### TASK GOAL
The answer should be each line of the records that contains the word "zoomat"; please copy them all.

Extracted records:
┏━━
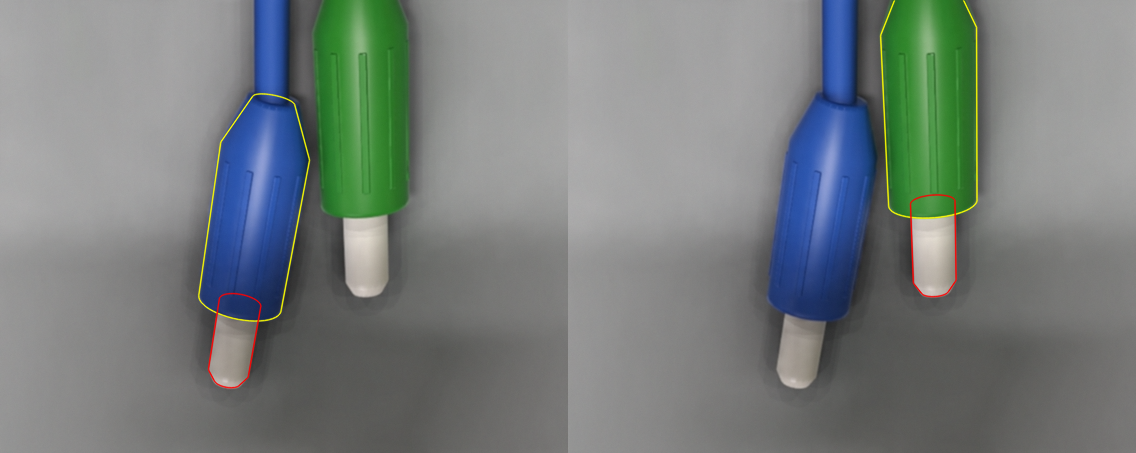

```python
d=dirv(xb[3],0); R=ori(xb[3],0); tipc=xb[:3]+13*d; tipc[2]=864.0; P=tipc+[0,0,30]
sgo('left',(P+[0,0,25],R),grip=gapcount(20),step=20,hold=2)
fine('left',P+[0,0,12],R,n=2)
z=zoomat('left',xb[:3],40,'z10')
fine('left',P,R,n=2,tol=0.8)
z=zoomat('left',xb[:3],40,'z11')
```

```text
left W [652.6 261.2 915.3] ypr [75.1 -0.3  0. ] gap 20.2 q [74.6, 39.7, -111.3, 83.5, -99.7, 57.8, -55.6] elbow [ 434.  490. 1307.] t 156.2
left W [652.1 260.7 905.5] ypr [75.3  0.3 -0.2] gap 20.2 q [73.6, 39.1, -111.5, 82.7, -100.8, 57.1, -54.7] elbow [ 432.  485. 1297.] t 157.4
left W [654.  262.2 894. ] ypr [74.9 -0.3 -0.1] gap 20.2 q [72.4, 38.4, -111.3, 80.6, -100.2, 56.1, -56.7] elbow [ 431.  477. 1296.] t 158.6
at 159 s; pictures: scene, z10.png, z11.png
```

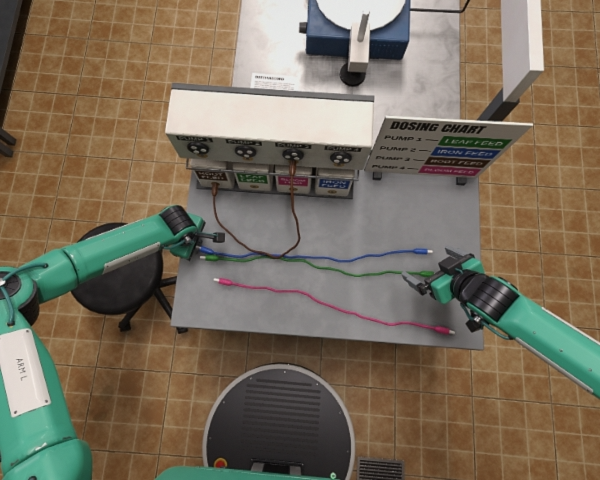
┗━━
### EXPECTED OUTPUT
z=zoomat('left',xb[:3],40,'z10')
z=zoomat('left',xb[:3],40,'z11')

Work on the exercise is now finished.